Prep your skin for spring
As warm weather finally arrives, it is tempting to expose pale limbs to the sun's caressing rays. But do you really dare to bare without good skin care?
As warm weather finally arrives, it is tempting to cast off winter woollens and expose pale limbs to the sun’s caressing rays. But take a good look first. Do you really dare to bare?
Winter’s effect on skin is not a pretty one. Extreme temperatures, dry indoor climates, and stodgy diets can leave skin dull, blemished, scaly, and blotchy—all the way from flaky scalps to cracked heels.
So how to prepare for spring’s revealing shorts and sleeveless tops? Follow a three-step process of cleansing, rejuvenating, and protecting. Here’s how.
Skin offers protection from the elements and helps eliminate toxins—except when it’s muffled in layers of winter clothing.
“One of the things we want to do as we move into spring is exfoliate and slough off some of the dead skin,” says Dr. Wendy Smeltzer, the medical director for a Calgary-based spa. “A really good medical exfoliant is a good way to start.”
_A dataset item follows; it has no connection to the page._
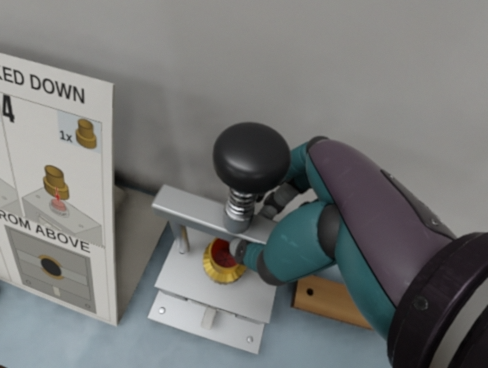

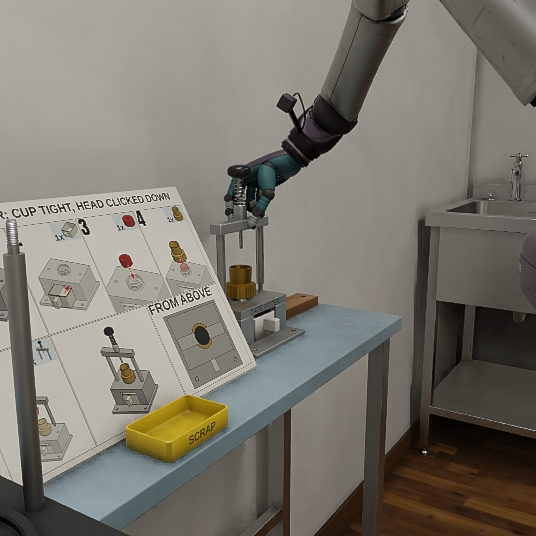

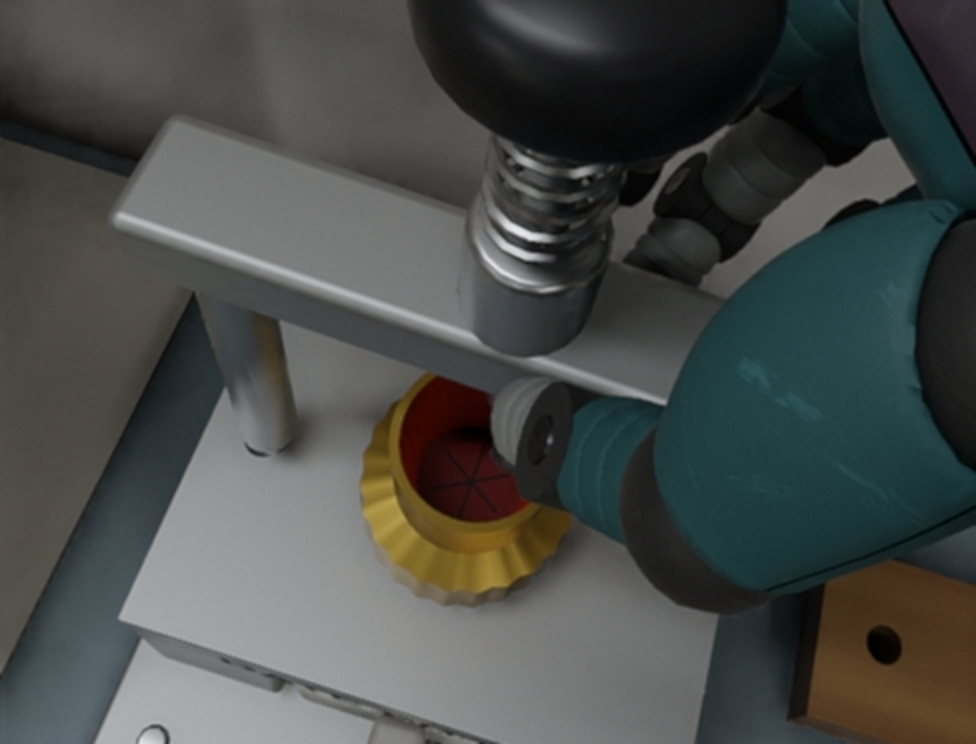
Remove dull, dry skin with a gentle facial cloth or, on the body only, a loofah or scrub—or even splurge on a mild chemical peel.
Clean from the inside out
It’s not just the surface of the skin that needs a spring cleaning. After months of winter feasting, the whole body needs a detox.
“The dermis is fed by the blood vessels, and that’s where the nutrients go. By only putting products topically on the epidermis, you never get down to that level,” explains Corina Crysler, the executive director of a Toronto-based nutracosmetics company.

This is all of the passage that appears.